F1: GP Holandii 2023 – zapowiedź
Wyścig na Zandvoort był niezwykle emocjonujący. Deszcz, który dwukrotnie spadł na tor dodał dużo emocji, ale nawet to nie przeszkodziło Verstappenowi w odniesieniu zwycięstwa przed własną publicznością. Drugi był wówczas Fernando Alonso, a na podium stanął także Sergio Perez.
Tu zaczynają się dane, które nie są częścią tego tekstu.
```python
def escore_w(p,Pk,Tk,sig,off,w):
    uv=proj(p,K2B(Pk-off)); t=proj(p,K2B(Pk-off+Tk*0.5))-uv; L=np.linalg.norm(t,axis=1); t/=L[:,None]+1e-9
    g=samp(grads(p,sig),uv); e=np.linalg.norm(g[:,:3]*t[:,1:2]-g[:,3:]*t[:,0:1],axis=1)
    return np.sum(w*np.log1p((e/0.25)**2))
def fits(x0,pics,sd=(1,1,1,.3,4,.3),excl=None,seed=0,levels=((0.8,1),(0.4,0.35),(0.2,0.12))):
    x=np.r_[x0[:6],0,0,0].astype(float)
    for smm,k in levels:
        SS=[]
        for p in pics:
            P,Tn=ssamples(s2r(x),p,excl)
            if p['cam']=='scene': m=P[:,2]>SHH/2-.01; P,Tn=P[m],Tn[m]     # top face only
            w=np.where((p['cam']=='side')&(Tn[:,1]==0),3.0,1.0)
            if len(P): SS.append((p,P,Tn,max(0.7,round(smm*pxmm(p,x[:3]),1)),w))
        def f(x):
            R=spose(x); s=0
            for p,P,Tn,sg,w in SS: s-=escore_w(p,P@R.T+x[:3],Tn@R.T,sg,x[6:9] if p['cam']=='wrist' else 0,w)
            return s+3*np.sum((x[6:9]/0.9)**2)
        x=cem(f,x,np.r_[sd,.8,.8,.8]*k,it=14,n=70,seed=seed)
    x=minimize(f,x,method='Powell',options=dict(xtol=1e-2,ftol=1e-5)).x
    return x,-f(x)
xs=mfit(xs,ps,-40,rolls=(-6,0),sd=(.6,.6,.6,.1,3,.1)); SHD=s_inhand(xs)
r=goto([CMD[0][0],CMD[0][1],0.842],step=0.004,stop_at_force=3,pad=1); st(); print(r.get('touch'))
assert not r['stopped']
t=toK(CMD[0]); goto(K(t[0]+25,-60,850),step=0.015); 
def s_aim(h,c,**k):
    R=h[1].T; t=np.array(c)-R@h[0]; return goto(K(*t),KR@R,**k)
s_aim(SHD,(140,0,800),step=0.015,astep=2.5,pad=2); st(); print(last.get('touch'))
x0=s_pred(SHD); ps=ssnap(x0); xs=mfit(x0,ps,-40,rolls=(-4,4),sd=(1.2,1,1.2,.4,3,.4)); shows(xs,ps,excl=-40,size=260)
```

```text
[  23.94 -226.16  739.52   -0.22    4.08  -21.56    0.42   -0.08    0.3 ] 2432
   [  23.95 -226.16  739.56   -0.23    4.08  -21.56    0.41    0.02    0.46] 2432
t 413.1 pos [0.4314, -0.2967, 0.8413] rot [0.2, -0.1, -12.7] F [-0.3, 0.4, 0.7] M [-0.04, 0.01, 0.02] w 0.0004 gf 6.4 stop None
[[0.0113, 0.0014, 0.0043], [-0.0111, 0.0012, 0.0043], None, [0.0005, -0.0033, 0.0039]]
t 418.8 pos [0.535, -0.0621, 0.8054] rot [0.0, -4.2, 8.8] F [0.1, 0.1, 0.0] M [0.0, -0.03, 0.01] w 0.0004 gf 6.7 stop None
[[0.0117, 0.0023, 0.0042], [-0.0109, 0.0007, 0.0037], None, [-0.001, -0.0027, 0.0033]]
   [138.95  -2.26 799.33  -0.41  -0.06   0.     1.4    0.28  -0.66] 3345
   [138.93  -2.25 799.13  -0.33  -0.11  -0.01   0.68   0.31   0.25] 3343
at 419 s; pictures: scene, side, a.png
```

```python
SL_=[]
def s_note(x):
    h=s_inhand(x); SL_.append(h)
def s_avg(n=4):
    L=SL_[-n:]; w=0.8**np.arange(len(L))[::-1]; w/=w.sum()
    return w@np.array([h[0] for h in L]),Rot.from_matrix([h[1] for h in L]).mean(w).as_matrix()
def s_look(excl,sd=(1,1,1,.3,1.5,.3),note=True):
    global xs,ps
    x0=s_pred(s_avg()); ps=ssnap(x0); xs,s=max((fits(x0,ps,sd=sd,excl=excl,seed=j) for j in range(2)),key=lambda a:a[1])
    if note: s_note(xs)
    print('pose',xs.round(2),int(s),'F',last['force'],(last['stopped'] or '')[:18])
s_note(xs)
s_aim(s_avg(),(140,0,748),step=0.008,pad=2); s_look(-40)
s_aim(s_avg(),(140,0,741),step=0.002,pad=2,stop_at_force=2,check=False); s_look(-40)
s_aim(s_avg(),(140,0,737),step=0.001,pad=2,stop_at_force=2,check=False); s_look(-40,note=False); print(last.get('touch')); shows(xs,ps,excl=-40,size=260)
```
Kierowcy przenoszą się na Monzę, gdzie wyścigi są często niezwykle ciekawe. Długie proste, popularne szykany i znane zakręty, festiwal niesamowitych prędkości maksymalnych, tego wszystkiego można doświadczyć właśnie we Włoszech. Na Maxie Verstappenie będzie ciążyła klątwa. Od trzech lat zwycięzca wyścigu nie dojeżdżał do mety w kolejnym wyścigu o GP Włoch. Max Verstappen jest jednak w takiej dyspozycji, że powstrzymać go może jedynie awaria bolidu albo inne zdarzenie losowe. Większość kibiców zwróci swoją uwagę podczas tego weekendu na Ferrari, które w tym sezonie wygląda niemrawo. Scuderia musi pokazać się przed własną publicznością z jak najlepszej strony. Warto odnotować, że jest to weekend z alternatywną alokacją opon w kwalifikacjach. Oznacza to, że w Q1 kierowcy pojadą na twardych oponach, w Q2 na pośrednich, a w Q3 na miękkich.
Monza jest jednym z najbardziej ikonicznych torów w Fomule 1, a nitka toru musi być znana na pamięć przez osoby, które nazywają się kibicami F1. Na długość 5793 metrów składa się 11 zakrętów. Kierowcy do dyspozycji będą mieli dostępne dwie strefy DRS, a więc w tym przypadku nic się nie zmienia (na prostej startowej i w końcówce drugiego sektora). Najdłuższa prosta liczy sobie 1120 metrów. Na Monzę Pirelli przywiezie najbardziej miękki zestaw opon (C3 – C5). Będzie to pierwszy weekend od GP Azebrejdżamu, w którym synoptycy nie spodziewają się deszczu.